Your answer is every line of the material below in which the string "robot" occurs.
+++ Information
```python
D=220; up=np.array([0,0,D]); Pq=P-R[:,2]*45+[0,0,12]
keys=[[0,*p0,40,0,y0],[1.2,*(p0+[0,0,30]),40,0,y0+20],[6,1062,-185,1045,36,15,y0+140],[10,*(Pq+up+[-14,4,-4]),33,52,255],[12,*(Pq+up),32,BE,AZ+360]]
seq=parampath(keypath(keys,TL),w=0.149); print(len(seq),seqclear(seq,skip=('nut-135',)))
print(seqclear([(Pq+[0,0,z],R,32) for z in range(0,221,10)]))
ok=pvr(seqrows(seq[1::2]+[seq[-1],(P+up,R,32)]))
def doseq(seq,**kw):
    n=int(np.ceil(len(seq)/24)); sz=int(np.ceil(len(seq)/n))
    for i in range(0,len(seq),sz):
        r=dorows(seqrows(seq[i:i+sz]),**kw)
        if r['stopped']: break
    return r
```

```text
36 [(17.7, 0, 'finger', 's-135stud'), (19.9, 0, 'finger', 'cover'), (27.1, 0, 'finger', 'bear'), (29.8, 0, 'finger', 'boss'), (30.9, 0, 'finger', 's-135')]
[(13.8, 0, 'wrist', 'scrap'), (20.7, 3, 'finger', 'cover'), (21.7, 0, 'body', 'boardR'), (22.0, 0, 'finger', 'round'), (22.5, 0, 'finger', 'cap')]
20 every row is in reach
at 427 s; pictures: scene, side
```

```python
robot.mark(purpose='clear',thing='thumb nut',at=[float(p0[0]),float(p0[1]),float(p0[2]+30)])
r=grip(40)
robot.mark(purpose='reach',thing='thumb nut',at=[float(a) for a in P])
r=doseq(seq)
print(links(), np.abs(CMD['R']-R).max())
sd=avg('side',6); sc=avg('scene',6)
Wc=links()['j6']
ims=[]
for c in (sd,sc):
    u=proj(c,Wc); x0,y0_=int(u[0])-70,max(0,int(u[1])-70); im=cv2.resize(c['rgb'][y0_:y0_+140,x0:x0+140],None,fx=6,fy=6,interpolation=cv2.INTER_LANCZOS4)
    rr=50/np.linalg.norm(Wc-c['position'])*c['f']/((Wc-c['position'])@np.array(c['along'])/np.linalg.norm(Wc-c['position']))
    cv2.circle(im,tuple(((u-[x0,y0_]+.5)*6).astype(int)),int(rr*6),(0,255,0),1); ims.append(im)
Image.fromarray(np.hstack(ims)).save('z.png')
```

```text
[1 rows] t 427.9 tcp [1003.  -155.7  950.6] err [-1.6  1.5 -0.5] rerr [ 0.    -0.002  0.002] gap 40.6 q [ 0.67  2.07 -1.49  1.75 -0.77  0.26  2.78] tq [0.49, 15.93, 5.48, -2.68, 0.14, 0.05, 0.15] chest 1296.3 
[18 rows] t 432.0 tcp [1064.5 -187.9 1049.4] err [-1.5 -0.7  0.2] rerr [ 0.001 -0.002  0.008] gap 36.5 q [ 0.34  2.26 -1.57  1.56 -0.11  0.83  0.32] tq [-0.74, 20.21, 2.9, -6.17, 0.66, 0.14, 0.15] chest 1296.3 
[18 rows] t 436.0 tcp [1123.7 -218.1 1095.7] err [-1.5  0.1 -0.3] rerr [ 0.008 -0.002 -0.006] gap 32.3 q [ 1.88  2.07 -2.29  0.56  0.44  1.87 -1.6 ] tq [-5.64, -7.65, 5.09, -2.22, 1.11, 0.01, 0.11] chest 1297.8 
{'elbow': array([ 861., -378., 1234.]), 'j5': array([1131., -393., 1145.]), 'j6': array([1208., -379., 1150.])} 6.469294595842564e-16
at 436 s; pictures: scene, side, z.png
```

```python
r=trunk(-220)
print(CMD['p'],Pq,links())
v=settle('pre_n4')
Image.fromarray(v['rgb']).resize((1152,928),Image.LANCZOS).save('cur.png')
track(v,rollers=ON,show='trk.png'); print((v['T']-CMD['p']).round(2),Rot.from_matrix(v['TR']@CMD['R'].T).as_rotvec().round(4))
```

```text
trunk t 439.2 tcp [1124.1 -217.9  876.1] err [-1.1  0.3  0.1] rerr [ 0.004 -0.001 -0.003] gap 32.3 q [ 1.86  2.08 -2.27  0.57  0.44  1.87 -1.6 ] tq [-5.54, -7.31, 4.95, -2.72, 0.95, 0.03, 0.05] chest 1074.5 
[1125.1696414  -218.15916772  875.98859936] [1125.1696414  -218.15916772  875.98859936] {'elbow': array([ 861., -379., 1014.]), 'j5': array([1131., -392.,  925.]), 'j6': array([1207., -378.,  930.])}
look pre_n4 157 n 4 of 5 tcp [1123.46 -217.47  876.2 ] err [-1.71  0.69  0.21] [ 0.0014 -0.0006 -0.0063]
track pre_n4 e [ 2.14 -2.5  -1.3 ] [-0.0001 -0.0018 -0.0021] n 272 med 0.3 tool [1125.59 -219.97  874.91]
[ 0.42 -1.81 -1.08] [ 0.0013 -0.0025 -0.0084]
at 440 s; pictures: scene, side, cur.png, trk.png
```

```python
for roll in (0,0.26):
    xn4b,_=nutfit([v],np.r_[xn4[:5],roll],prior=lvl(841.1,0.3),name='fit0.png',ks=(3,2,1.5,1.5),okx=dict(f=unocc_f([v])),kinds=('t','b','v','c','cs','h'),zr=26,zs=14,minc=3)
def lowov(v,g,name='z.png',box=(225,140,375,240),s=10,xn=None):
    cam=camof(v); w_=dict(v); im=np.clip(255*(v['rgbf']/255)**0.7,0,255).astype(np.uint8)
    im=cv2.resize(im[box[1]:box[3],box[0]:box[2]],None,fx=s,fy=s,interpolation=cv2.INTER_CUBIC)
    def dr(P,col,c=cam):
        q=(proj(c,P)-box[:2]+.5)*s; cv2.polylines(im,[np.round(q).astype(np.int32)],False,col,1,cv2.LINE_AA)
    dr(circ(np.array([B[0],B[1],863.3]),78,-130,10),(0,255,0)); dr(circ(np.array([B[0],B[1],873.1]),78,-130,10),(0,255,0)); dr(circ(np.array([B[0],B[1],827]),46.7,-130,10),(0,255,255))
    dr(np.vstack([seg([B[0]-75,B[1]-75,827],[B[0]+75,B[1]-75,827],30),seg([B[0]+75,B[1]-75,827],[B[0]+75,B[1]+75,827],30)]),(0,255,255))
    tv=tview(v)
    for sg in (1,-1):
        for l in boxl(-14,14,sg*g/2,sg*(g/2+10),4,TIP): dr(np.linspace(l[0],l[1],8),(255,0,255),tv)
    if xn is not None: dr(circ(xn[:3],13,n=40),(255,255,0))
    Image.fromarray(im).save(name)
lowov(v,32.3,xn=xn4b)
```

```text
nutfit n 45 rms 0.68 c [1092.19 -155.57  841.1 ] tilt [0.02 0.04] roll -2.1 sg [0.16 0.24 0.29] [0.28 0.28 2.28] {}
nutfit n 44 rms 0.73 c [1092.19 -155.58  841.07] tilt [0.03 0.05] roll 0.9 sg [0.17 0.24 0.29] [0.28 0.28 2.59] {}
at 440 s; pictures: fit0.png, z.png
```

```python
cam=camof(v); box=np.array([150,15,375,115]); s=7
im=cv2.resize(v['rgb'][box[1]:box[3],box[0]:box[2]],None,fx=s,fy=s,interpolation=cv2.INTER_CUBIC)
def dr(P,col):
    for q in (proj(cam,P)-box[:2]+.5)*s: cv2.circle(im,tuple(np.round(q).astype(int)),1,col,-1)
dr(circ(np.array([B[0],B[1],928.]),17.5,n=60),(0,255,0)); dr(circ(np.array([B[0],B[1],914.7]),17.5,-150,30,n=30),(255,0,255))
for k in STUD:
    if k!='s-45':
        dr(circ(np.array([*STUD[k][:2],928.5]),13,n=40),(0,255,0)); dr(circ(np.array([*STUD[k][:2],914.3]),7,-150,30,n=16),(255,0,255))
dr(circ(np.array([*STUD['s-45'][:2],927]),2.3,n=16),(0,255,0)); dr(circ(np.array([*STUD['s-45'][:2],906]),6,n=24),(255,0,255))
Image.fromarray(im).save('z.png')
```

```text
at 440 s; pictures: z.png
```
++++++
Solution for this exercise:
robot.mark(purpose='clear',thing='thumb nut',at=[float(p0[0]),float(p0[1]),float(p0[2]+30)])
robot.mark(purpose='reach',thing='thumb nut',at=[float(a) for a in P])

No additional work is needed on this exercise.